Tribal Chairman Emmett York received the Indian Leadership Award of the Bureau of Indian Affairs for his outstanding leadership and invaluable contributions to the Mississippi Band of Choctaw Indians during his past 22 years of service.

1971 The tribe completed what would become an 80 acre industrial park.

1972 The BIA, after first protesting "conflict of interest", finally agreed to appoint a full-blooded enrolled member of the Choctaw tribe, Robert Benn, as superintendent of the Choctaw Agency in Philadelphia.

1973 Law Enforcement Facility was built with a 21 person capacity, Bureau of Indian Affairs offices, and a court established under the Code of Federal Regulations.

November 7: The Dancing Rabbit Creek Treaty Site, which is located in Noxubee County, Mississippi, was declared a national historic landmark.

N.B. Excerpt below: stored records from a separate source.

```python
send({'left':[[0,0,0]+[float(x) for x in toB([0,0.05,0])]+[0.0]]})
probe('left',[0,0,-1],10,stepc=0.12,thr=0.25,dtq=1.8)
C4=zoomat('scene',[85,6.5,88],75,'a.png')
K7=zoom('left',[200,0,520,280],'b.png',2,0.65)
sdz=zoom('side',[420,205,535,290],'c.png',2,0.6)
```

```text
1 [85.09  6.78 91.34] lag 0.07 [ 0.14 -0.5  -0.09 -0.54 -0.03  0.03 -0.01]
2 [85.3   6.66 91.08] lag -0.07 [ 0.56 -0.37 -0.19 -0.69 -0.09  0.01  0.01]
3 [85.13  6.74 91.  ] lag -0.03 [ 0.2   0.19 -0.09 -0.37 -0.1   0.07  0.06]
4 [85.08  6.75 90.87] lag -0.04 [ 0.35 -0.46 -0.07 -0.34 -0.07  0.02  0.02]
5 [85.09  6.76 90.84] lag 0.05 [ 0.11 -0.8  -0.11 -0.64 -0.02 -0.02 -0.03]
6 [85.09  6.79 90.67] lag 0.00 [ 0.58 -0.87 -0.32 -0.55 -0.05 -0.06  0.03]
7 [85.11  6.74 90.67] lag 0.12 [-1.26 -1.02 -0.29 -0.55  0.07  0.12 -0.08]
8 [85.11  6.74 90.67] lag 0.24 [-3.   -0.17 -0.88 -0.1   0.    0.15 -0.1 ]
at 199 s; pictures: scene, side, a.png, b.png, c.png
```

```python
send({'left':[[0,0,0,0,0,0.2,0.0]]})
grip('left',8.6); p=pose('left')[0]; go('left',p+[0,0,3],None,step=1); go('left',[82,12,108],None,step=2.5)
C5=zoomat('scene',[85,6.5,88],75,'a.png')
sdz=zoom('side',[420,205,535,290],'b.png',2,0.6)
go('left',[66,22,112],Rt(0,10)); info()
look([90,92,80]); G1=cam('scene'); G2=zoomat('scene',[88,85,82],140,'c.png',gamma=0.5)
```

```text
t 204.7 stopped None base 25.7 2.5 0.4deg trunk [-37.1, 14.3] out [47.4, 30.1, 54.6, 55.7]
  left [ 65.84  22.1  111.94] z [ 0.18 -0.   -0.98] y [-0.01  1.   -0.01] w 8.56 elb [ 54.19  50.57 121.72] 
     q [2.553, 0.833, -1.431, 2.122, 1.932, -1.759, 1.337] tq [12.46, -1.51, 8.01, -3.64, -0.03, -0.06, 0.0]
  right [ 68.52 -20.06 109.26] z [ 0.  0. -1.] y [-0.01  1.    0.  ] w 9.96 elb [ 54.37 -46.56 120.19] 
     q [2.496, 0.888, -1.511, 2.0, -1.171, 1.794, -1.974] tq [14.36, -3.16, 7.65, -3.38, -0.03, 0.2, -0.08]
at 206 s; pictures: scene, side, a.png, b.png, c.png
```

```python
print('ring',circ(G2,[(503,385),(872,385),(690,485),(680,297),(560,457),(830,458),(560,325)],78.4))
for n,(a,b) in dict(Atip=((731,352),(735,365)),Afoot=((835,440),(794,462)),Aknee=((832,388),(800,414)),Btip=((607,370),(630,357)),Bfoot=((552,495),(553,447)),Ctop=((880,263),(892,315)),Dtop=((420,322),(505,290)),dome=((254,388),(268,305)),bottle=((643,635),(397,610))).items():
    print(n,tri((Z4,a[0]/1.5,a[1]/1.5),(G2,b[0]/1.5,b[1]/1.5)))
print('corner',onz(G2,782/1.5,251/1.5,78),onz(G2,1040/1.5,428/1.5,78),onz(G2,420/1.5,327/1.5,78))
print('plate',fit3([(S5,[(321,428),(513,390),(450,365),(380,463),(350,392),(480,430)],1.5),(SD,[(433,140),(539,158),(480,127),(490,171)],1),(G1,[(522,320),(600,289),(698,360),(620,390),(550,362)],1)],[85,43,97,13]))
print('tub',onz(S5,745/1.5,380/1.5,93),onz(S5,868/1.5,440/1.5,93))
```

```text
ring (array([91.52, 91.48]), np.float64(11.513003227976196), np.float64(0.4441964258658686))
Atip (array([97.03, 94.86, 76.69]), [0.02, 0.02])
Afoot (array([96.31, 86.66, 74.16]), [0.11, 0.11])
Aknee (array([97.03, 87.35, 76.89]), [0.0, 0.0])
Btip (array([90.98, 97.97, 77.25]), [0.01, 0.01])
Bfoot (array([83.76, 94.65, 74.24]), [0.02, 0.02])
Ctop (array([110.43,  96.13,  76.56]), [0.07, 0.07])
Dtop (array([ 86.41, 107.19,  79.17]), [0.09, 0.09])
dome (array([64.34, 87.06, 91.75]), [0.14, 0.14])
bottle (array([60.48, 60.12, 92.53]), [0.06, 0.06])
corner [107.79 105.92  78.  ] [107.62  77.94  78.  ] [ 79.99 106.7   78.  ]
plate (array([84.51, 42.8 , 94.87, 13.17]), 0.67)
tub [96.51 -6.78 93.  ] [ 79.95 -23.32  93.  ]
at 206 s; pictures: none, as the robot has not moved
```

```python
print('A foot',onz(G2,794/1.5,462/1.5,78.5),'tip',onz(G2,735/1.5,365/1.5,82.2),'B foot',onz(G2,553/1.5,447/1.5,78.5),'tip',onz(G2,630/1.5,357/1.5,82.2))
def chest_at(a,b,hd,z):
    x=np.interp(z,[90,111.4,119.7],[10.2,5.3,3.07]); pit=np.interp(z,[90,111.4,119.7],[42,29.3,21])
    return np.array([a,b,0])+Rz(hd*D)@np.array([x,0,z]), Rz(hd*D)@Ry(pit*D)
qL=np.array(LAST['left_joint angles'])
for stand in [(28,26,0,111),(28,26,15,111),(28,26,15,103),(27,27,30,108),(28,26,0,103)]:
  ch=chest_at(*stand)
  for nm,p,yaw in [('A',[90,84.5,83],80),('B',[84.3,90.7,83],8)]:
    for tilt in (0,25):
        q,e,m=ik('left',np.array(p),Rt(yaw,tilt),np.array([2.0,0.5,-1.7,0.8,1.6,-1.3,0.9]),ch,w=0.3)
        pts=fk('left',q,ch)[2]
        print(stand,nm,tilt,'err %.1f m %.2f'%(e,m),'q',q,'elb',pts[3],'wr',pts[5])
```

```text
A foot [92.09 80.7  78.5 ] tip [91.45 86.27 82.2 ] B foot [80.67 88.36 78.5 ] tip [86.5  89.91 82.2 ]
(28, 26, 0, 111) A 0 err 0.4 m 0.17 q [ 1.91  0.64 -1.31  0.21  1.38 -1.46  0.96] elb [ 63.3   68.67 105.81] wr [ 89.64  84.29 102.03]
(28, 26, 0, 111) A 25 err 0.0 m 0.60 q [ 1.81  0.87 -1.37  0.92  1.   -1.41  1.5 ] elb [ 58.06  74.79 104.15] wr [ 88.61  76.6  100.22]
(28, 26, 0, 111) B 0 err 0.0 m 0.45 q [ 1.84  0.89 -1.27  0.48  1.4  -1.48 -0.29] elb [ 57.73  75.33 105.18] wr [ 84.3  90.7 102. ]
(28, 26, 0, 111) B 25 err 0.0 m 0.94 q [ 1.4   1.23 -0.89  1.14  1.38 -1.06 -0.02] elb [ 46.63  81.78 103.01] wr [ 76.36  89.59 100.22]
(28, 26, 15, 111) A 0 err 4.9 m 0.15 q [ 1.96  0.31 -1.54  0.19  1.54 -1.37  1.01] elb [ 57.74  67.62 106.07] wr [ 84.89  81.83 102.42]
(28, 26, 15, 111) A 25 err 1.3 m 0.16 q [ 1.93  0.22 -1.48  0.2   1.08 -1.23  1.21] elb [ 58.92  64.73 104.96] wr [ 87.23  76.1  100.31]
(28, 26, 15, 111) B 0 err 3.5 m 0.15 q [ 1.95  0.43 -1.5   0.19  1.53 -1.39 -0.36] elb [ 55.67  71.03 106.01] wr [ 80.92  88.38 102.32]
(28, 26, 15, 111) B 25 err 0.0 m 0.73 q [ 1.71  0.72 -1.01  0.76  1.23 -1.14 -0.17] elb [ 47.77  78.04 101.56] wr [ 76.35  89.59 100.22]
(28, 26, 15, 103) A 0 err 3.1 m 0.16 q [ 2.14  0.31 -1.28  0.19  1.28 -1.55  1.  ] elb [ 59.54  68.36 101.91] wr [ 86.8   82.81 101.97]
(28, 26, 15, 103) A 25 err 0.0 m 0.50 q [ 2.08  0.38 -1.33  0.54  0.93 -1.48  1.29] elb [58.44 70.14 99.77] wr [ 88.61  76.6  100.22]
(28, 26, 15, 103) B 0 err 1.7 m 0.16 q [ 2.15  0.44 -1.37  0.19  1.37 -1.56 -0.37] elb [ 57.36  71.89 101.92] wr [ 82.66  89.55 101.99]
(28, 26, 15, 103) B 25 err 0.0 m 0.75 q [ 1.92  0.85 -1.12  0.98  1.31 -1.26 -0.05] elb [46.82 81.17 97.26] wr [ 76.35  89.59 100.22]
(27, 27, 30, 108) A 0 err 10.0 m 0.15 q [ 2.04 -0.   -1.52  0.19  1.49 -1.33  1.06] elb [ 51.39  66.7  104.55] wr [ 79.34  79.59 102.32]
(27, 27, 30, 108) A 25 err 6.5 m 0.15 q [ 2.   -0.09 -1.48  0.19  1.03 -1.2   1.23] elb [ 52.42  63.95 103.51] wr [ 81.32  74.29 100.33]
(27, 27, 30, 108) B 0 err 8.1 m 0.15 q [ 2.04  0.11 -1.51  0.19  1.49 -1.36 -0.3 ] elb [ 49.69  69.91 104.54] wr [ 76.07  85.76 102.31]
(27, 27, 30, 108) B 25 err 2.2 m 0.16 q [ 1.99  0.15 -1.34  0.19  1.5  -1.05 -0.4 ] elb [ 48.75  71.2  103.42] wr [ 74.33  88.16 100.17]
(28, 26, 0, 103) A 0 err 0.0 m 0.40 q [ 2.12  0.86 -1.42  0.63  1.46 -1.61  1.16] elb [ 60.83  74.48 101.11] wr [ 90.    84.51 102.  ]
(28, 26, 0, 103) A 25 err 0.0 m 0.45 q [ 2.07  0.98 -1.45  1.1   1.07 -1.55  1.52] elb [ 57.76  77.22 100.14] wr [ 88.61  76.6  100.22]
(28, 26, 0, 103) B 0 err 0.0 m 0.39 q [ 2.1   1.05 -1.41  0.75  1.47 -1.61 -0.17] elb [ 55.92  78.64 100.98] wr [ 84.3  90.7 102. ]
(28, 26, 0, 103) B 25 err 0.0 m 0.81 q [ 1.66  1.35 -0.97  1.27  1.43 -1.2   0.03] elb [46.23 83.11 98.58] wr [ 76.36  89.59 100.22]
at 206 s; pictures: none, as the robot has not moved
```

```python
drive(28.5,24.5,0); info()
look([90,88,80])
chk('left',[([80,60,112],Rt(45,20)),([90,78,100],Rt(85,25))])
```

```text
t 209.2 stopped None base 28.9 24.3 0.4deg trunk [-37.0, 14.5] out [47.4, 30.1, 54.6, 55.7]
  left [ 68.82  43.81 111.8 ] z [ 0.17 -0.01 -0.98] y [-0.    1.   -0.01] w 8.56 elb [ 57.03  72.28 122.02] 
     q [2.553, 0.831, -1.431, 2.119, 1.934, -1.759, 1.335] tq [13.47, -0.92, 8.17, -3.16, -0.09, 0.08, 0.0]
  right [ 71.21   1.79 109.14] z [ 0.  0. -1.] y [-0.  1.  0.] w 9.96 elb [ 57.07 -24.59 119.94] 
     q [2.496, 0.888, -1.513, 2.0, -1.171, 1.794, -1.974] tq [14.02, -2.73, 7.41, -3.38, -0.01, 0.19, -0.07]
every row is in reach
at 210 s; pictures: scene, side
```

1974 December: The United States Court of Appeals for the Fifth Circuit issued a ruling that the 1918 Act and subsequent acts and court decisions have declared that the Mississippi Choctaw Indians were not a Tribe and the Choctaw Reservation is not a Reservation over which the Federal Government has exclusive jurisdiction. The foundation was the Treaty of Dancing Rabbit Creek that "deliberately terminated the guardian/ward relationship with the Choctaw Indians who chose to remain in Mississippi and since such Indians accepted the termination they are no longer subject to Federal-Criminal Jurisdiction under the Major Crimes Act". This ruling was later reversed by the Supreme Court.

1975 Calvin Isaac was elected Chief of the Mississippi Band of Choctaw Indians.

The Choctaw Health Center was opened at Pearl River.

Congress enacted the Indian Self Determination and Educational Assistance Act, which allowed tribes to receive all federal welfare programs and encouraged them to develop their own delivery systems for these funds.

A Tribal Referendum was held to amend the constitution of 1945.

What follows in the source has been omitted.